Now the London Mozart Players are directed by Andrew Parrott, whose professional roots are in early music, and the wheel of fortune has turned again. The programme showed some confusion of aims. As a Prom it would have been intriguing enough to pack out the Albert Hall, never mind that Elgar sat alongside Mozart. But in the band's South Bank season it got nowhere near filling a smaller space, and if the presence of a commissioned premiere was the reason, it was easy to see why.
Ian Wilson had written the orchestra a marimba concerto. An up-and-coming name, a spectacular solo instrument, it should have been fine. But what might have leavened a new-music festival came over as garrulous and pallid here, its excitement concentrated in one moment. Through two fast, light sections the solo part went non-stop, with little variety of texture or dynamics, for all the flair Pedro Carneiro gave it.

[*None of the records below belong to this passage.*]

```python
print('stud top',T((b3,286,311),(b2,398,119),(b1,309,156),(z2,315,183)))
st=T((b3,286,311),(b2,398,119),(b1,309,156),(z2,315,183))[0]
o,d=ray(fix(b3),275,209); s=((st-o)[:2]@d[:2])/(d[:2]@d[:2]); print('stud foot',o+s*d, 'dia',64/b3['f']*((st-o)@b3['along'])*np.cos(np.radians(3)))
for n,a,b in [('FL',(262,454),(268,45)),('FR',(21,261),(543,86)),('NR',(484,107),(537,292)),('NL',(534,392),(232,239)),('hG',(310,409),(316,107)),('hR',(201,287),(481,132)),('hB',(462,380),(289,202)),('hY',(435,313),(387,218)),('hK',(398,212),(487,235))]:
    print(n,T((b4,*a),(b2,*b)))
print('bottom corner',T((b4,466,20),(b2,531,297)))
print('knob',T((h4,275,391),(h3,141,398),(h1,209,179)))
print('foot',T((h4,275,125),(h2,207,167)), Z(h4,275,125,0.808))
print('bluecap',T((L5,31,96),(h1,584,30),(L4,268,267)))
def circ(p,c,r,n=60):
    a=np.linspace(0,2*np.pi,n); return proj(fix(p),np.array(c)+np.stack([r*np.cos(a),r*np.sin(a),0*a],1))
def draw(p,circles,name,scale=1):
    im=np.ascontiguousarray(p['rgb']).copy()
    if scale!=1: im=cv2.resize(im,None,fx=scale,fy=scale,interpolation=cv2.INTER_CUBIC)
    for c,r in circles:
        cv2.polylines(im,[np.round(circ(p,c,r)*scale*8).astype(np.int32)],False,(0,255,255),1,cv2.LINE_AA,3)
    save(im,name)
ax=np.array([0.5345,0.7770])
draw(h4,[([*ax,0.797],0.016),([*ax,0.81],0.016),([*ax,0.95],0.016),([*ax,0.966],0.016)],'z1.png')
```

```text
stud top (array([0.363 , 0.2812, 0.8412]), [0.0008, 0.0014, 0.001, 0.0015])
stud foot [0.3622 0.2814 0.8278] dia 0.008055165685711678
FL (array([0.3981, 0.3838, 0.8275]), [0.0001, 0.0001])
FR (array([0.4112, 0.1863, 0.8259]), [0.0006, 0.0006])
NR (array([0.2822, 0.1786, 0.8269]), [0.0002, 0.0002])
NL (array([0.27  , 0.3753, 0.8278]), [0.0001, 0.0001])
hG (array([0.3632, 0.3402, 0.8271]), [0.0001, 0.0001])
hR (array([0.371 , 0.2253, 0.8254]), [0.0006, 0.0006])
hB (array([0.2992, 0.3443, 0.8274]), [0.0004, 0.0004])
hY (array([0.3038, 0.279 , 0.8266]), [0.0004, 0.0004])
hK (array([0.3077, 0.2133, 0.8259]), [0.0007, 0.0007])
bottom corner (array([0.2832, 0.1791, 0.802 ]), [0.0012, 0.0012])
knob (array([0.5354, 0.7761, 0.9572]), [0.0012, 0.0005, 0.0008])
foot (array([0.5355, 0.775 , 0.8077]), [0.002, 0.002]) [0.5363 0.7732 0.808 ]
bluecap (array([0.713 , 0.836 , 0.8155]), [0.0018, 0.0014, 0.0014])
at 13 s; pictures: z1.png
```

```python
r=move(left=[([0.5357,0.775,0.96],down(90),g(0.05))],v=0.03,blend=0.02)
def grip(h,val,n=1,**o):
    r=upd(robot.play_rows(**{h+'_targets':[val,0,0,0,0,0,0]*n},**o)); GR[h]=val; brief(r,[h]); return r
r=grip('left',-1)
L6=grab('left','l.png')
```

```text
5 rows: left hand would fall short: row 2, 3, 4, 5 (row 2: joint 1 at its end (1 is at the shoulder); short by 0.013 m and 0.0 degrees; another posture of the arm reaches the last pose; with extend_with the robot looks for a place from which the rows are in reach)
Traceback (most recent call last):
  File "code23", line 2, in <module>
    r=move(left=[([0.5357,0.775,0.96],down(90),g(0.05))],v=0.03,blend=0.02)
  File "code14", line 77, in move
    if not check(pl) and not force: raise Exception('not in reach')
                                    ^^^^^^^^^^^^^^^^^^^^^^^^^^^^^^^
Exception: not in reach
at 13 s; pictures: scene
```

Suddenly it went dramatic, tremolo and sustained – an eruption visited three times, then with marimba alone for a fourth to preface an angry build-up, fading again and echoed by a bell. The best music in the work, too late. More confidence in the orchestra's fragments of counter-melody might have helped, but this was a symptom of a wider cultural problem. Composers can build careers on orchestras' lack of confidence in contemporary music and its easy exploitation by persuasive publishers; the result is stacks of pieces nobody plays again.
Elgar's Serenade had shown the strings' finesse, though the cellos needed another desk to sing through, and despite fine details it was buttoned-up. The heart of this concert was Mozart, including a rousing performance of Symphony No 39. The main event was Bernard d'Ascoli's visit to play the Piano Concerto in A, K488.

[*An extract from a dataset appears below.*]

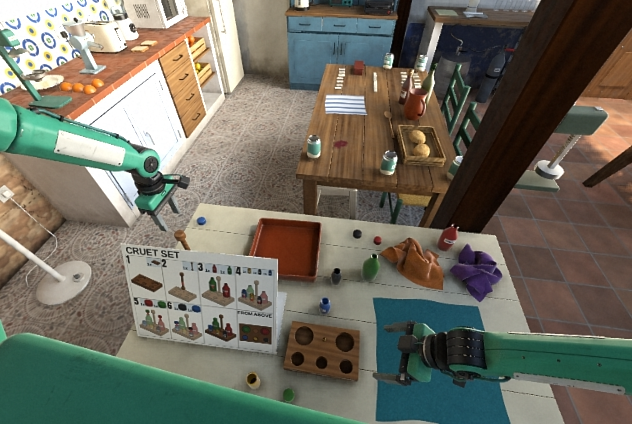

D'Ascoli's playing is always special. A fine example of the dictum that pianists placed second or third in the Leeds competition have more character and artistry than most of the winners, d'Ascoli uses his long fingers to pursue the French virtues of clarity, sparkle and balance at an ideal tempo. More personally, every note of the intense slow movement was highly charged while maintaining an operatically lyrical line, so that even the bare outline of the melody at the end felt sufficient.
After half an hour of Mozart heaven, five minutes of distilled and concentrated solo Chopin – Chopin the French classicist rather than the Polish nationalist – made a nicely judged choice of encore.